Ziel sei es auch, eine Marktdominanz zu erreichen, wie sie Google (Alphabet), Amazon, Facebook (Meta), Apple und Microsoft erreicht haben. Die Nutzer sollen an einen einzigen Dienst gebunden werden. Konkurrenten haben es immer schwerer. Risikokapital treibe die Unternehmen dazu, Konkurrenten auszuschließen, kritisiert Peters.
Mit dieser Logik haben Finanzakteure das Internet geprägt. Ein weiterer Effekt des VC-Einflusses: Jedes Jahr scheint ein neuer Hype nötig zu sein, um das Investment interessant zu machen. Das zeigt der Kampf zwischen Uber und Lyft oder bei Lebensmittellieferungen zwischen Getir und Gorillas.

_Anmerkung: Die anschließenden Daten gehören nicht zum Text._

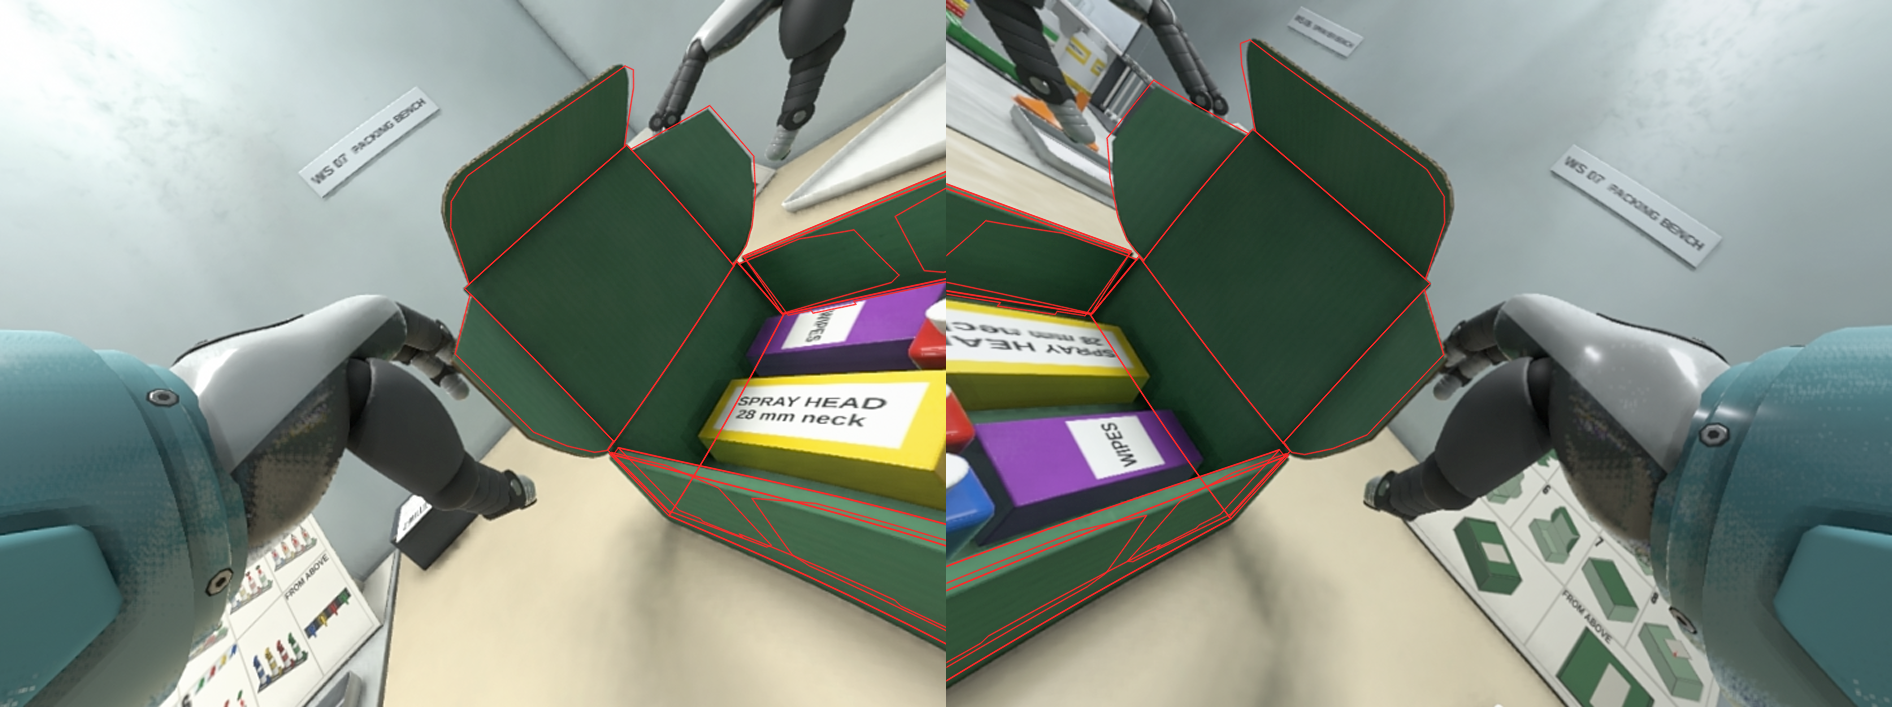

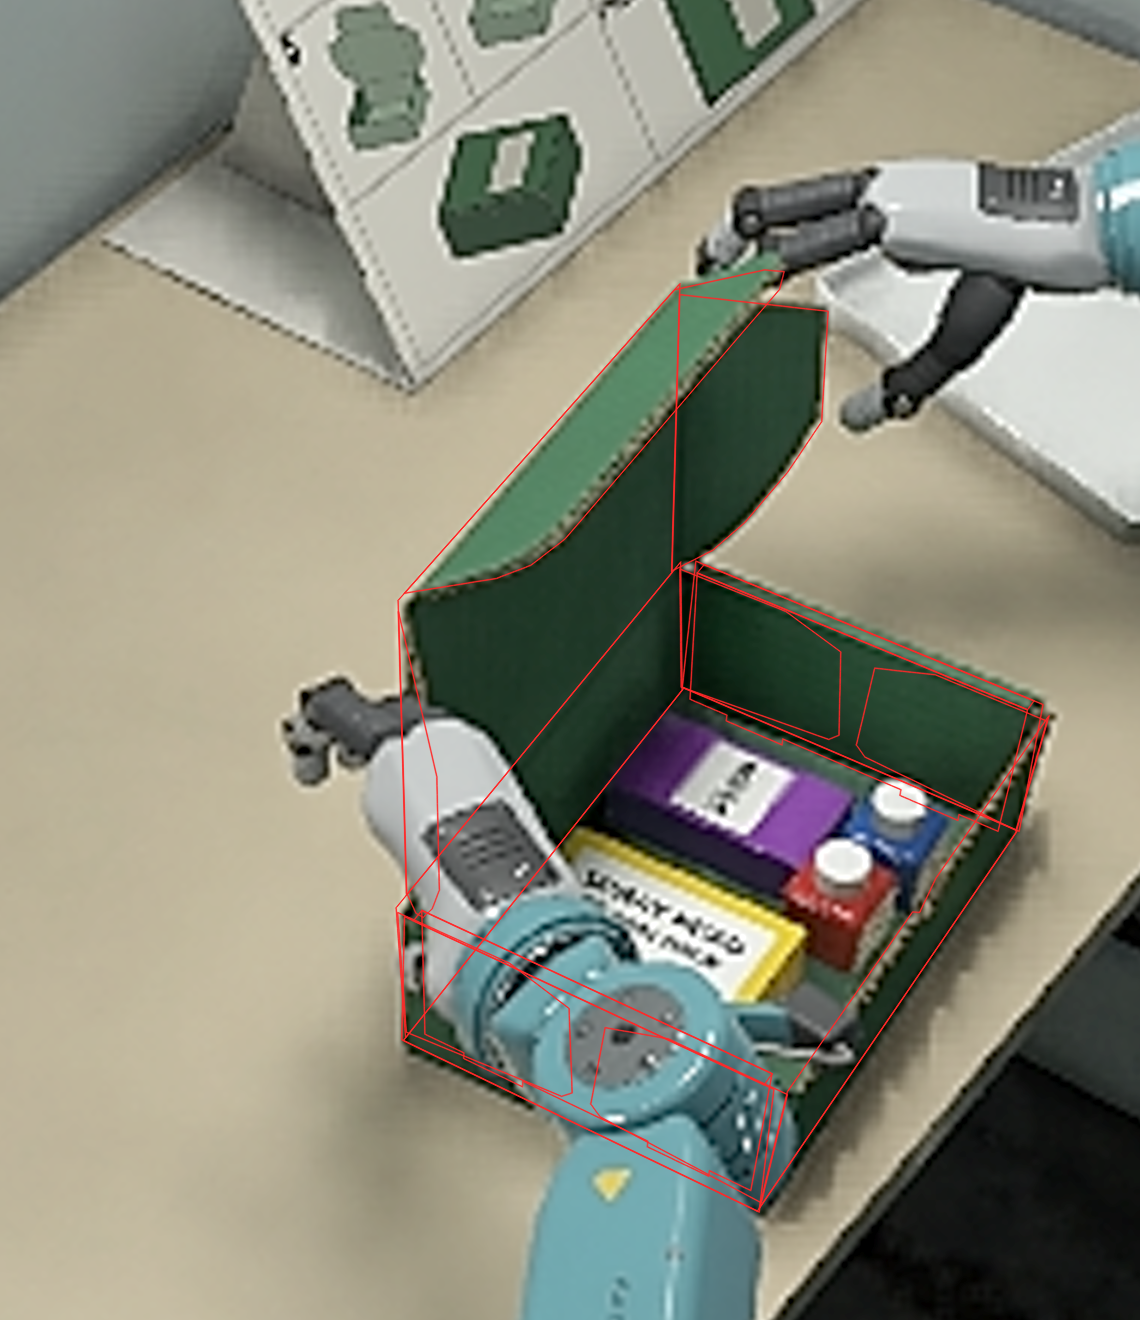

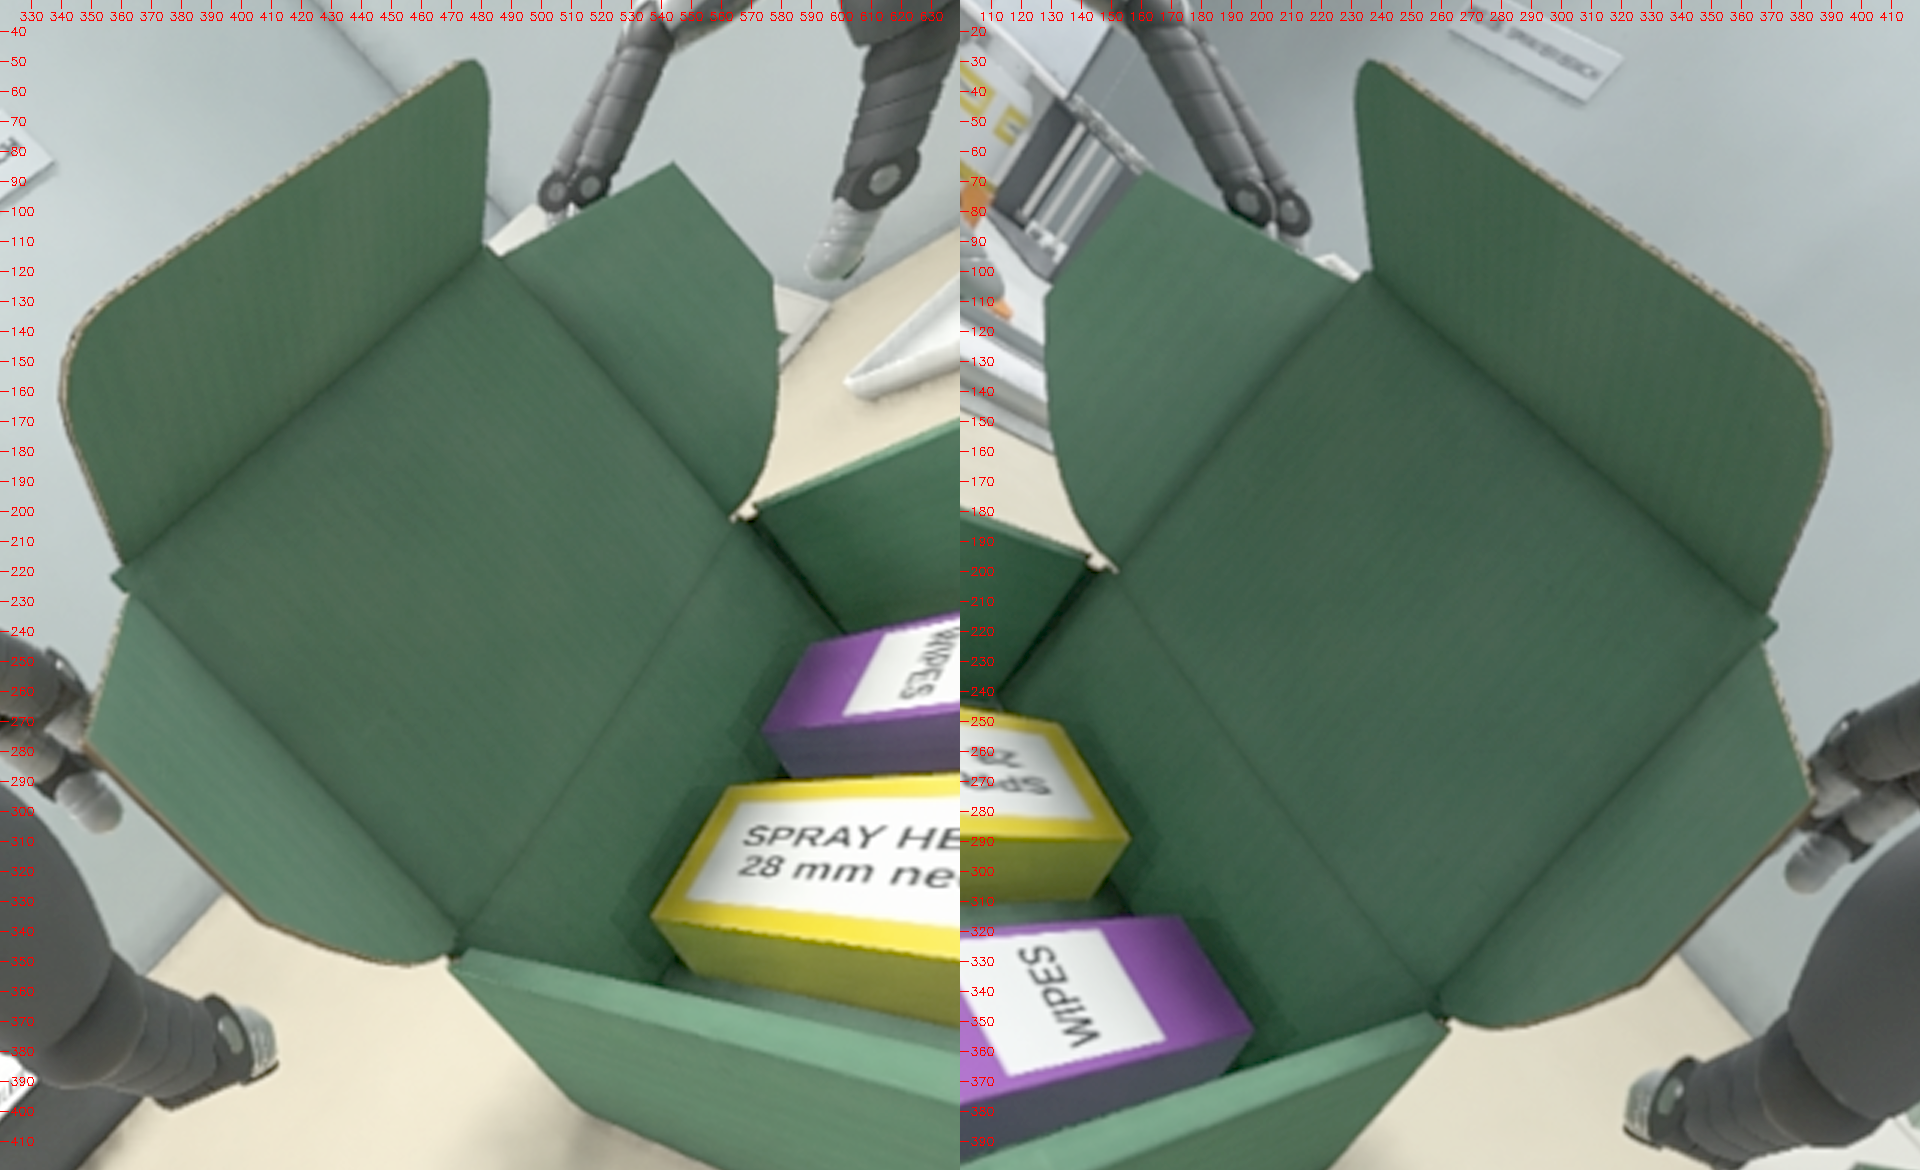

Wie dies den Druck auf die Unternehmen erhöht, zeigt das Beispiel "Künstliche Intelligenz" (KI). KI ist ein florierendes Geschäft für Unternehmensberatungen. Die Nachfrage nach Beratung zum Einsatz von Sprachmodellen wie ChatGPT ist enorm. Das Handelsblatt schreibt dazu:
So rasant KI in den vergangenen Monaten in den Fokus geraten ist, so hektisch versuchen McKinsey, BCG und andere Strategieberater, sich zu positionieren und für den Kunden ein schlagkräftiges Beratungsangebot vorzuhalten: Wer hat die meisten Digitalexperten? Wer hat die besten Studien?
McKinsey verspricht vorwiegend Effizienzgewinne durch KI in Billionenhöhe. Die Boston Consulting Group (BCG) sieht das Thema dagegen kritischer. In einer Studie zeigen sie, dass die Textrecherche durch KI enorm erleichtert wird. Bei der Suche nach einer "wertmaximierenden Lösung" im Sinne des Kunden habe sich die Leistung der Berater aber um 23 Prozent deutlich verschlechtert: KI habe nicht die beste Lösung gefunden, sondern die Berater hätten der Technologie vertraut, ohne selbst noch einmal grundlegend zu analysieren.
"Es besteht die Gefahr, dass Technologiegläubigkeit und auch Bequemlichkeit dazu führen, dass es zu schlechteren Ergebnissen kommt", gibt BCG-Zentraleuropachef Michael Brigl zu. Meldungen wie "KI macht Berater denkfaul" machen die Unternehmensberater nervös, weil sie ihr Geschäftsmodell bedroht sehen.